Two long-lost Peter Sellers films co-written by famed Canadian author and social critic Mordecai Richler will be screened at a U.K. film festival decades after they were created.

Dearth of a Salesman and Insomnia Is Good for You were both made in 1957, before Sellers became a global movie star with breakout roles in I'm All Right Jack and as Inspector Jacques Clouseau in The Pink Panther. 

Richler, meanwhile, was a 26-year-old and living in London when he wrote the films. The Montreal-born writer’s best known works include The Apprenticeship of Duddy Kravitz and Barney's Version.

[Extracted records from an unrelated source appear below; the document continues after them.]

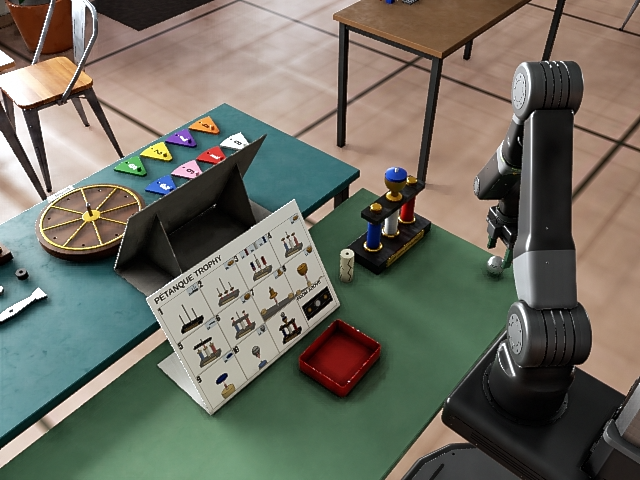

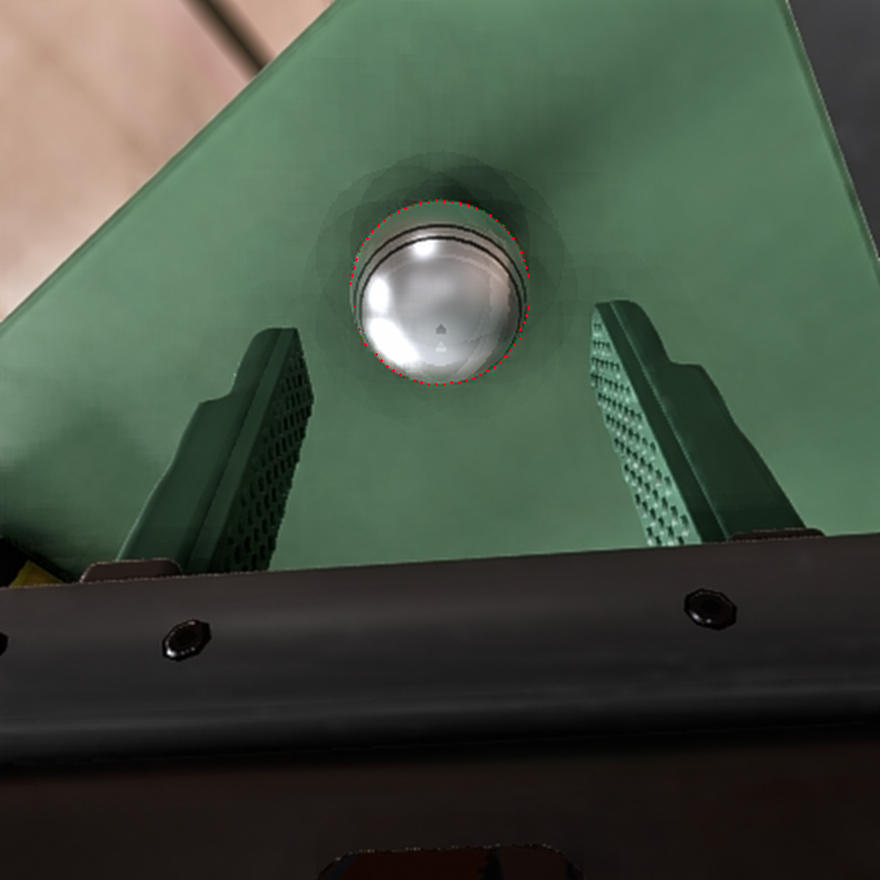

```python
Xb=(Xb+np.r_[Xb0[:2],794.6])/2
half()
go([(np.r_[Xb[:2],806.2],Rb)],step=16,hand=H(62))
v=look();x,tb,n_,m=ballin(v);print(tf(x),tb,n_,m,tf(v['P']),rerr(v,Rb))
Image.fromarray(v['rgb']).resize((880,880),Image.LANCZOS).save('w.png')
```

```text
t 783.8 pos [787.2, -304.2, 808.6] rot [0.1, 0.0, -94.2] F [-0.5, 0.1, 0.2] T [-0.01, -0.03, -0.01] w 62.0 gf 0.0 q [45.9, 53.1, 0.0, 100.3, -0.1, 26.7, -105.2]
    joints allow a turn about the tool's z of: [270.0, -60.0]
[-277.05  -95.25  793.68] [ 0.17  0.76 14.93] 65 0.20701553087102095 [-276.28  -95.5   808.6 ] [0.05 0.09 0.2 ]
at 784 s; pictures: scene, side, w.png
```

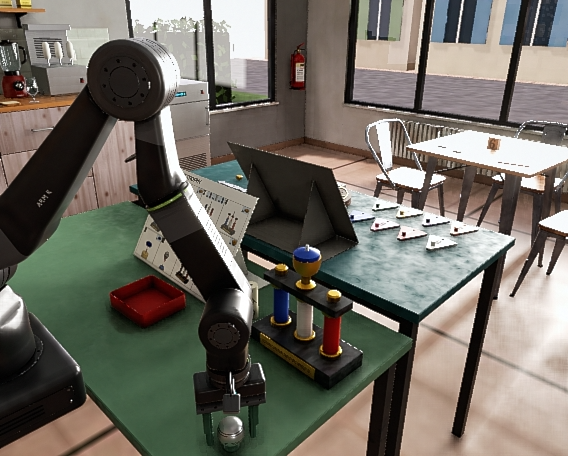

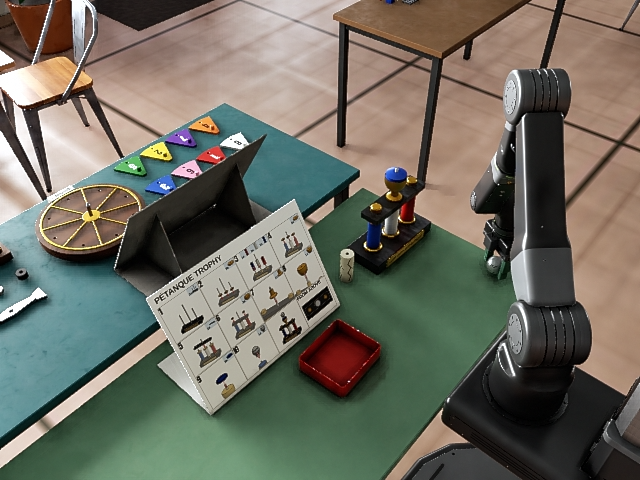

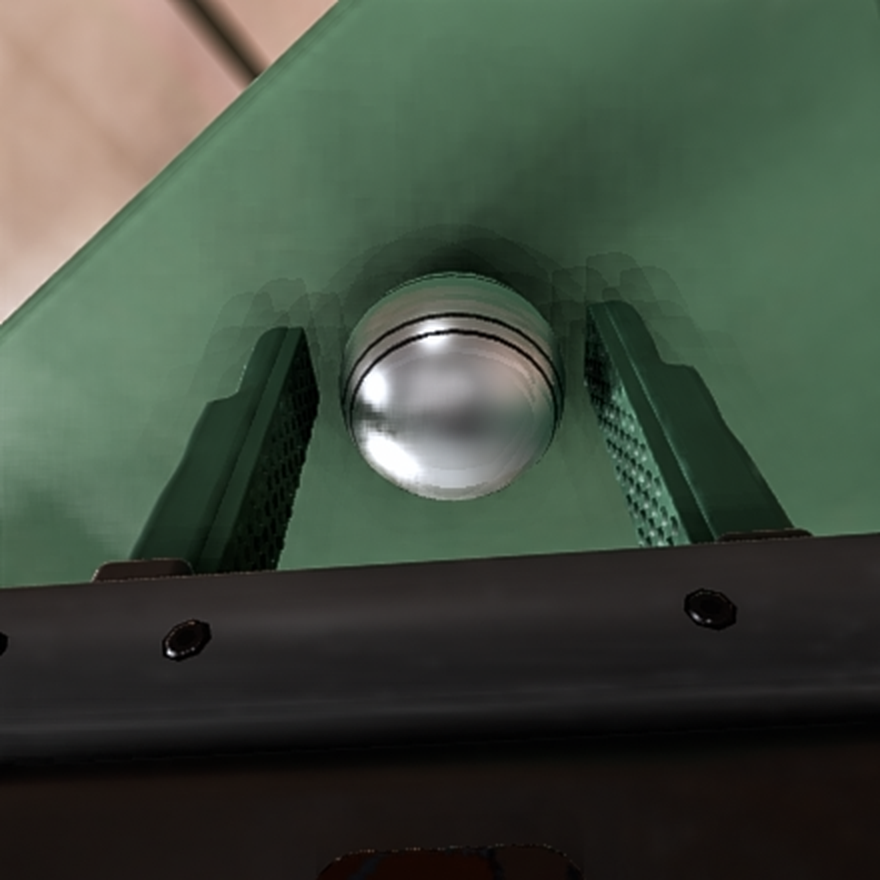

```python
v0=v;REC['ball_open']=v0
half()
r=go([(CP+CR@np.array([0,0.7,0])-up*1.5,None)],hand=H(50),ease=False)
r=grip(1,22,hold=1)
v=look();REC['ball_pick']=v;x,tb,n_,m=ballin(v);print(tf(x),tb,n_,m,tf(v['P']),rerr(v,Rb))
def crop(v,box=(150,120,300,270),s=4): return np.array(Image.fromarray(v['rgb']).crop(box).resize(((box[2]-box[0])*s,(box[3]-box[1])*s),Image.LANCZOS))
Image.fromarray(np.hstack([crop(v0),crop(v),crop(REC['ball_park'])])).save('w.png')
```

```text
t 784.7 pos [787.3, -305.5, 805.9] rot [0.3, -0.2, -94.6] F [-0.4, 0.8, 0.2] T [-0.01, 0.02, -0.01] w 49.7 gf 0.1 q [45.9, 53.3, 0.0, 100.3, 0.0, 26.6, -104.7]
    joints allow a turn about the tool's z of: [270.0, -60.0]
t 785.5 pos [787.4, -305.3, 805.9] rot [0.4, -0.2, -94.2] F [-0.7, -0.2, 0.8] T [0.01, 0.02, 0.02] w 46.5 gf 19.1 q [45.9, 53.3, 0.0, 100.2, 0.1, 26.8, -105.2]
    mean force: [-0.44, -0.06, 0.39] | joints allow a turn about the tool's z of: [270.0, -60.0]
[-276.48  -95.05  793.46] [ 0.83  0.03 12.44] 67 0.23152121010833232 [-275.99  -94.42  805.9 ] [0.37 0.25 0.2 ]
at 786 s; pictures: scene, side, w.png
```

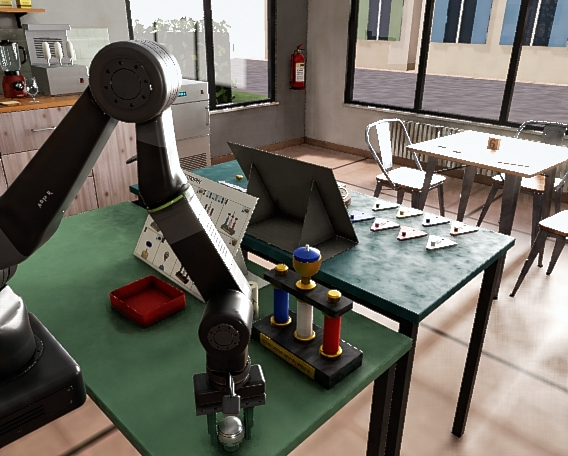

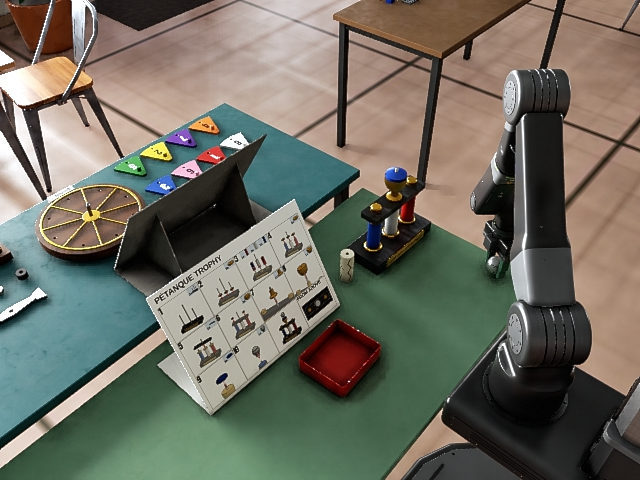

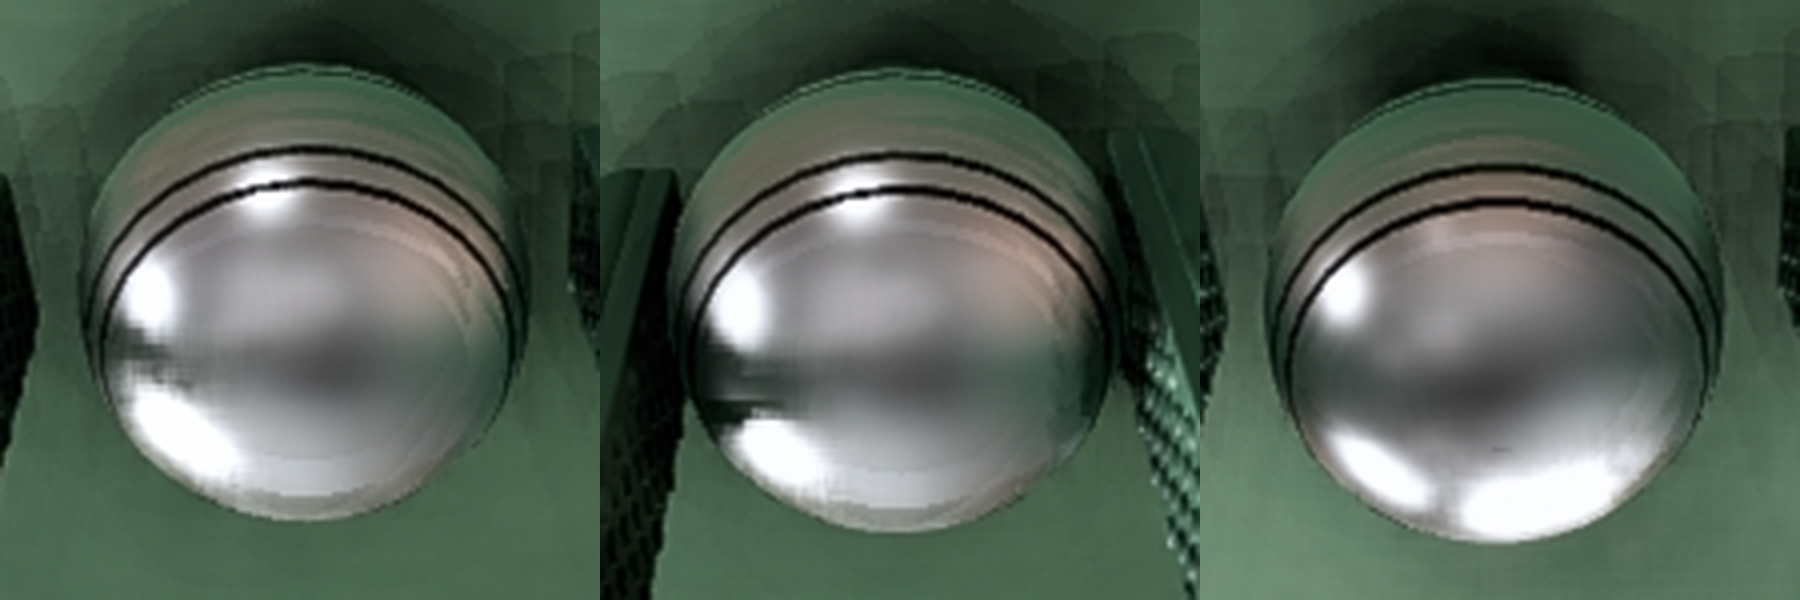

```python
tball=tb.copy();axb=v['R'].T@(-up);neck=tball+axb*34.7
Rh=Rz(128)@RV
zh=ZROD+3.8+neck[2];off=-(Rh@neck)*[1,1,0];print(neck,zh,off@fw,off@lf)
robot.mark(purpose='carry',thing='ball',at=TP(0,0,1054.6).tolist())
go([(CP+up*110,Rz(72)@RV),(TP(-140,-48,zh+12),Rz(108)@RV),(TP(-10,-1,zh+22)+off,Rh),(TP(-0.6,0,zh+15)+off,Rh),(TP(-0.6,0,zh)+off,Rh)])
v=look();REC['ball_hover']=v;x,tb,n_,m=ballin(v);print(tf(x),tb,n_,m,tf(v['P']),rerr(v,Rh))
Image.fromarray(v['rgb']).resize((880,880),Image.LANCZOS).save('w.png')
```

The films were discovered in 1996 in a container outside a production company's headquarters by the building manager, Robert Farrow.

"I've had those films all this time, mostly in my cupboard at home under the stairs," Farrow told CTV News.

It wasn't until last year that festival organizers showed interest in the films.

Decades after they were created, the black-and-white films, which are about 30-minutes long, will have their first public screening during the opening gala of the Southend-on-Sea Film Festival in May.

But how Sellers and Richler came to work on the short films together remains a mystery.

"The trouble is all the people are virtually dead now who can tell us any stories," said Stephen Podgorney of Dimwittie Films. "We don't know how it began, we don't know why it ended."